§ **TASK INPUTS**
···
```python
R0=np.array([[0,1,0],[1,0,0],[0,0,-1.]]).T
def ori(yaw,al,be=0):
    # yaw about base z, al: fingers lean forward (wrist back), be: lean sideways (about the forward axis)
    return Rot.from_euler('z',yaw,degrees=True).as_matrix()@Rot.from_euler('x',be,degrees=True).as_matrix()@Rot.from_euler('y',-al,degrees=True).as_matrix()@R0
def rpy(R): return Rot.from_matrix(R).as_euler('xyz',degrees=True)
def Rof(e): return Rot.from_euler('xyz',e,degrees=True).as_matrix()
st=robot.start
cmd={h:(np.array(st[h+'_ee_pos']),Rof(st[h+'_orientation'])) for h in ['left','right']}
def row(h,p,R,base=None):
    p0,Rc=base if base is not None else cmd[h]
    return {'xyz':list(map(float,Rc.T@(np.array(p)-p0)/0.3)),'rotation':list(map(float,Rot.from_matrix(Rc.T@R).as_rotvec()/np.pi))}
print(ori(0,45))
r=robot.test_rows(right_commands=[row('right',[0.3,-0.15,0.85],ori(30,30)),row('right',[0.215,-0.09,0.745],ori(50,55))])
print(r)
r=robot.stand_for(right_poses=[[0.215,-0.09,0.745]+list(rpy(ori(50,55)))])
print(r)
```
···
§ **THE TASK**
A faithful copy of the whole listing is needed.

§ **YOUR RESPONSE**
```python
R0=np.array([[0,1,0],[1,0,0],[0,0,-1.]]).T
def ori(yaw,al,be=0):
    # yaw about base z, al: fingers lean forward (wrist back), be: lean sideways (about the forward axis)
    return Rot.from_euler('z',yaw,degrees=True).as_matrix()@Rot.from_euler('x',be,degrees=True).as_matrix()@Rot.from_euler('y',-al,degrees=True).as_matrix()@R0
def rpy(R): return Rot.from_matrix(R).as_euler('xyz',degrees=True)
def Rof(e): return Rot.from_euler('xyz',e,degrees=True).as_matrix()
st=robot.start
cmd={h:(np.array(st[h+'_ee_pos']),Rof(st[h+'_orientation'])) for h in ['left','right']}
def row(h,p,R,base=None):
    p0,Rc=base if base is not None else cmd[h]
    return {'xyz':list(map(float,Rc.T@(np.array(p)-p0)/0.3)),'rotation':list(map(float,Rot.from_matrix(Rc.T@R).as_rotvec()/np.pi))}
print(ori(0,45))
r=robot.test_rows(right_commands=[row('right',[0.3,-0.15,0.85],ori(30,30)),row('right',[0.215,-0.09,0.745],ori(50,55))])
print(r)
r=robot.stand_for(right_poses=[[0.215,-0.09,0.745]+list(rpy(ori(50,55)))])
print(r)
```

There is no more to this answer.